Standing 2,073 feet (632 metres) high, the Shanghai tower is the world’s second tallest building behind the ultra-famous Burj Khalifa. The 128-storey building took seven years to complete, with work finishing in September of 2015, but it has not yet been opened to the public, for undisclosed reasons.

Filmmaker Joe Nafis had the foresight to begin filming the construction of the tower in 2011, when he found an unobstructed view of the city of Lujiazui, which is a peninsula in the city of Shanghai. After being developed as Shanghai’s financial district in the early 1990s, Lujiazui’s construction activity has exploded and it now hosts more than 30 buildings over 25 storeys high and three buildings over 1,380 feet tall (420 metres).

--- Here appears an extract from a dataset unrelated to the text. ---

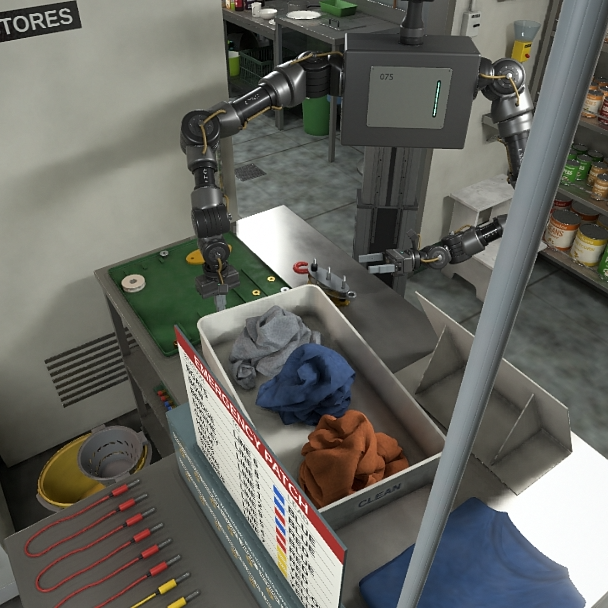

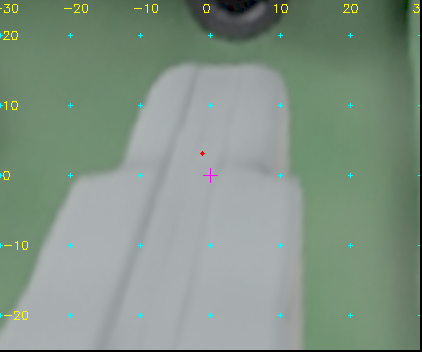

Over the next four years, Nafis took hundreds of thousands of photos of the tower, totaling about eight terabytes of memory. Other than the Kardashians taking pictures of themselves, that’s more photos than people would ever take over an entire lifetime. Nafis was then tasked with compiling all of those photos, editing them and turning them into a two minute, 48 second masterpiece.

As far as the actual construction of the building went, the designers had to be extra careful, since Shanghai is highly susceptible to earthquakes. The building also happened to be located on top of a river basin, so the engineers called for 980 foundation piles that stretched 282 feet deep apiece. To fight off the threat of typhoons, the building is spiraled all the way up to the top, twisting about one degree per storey of the building.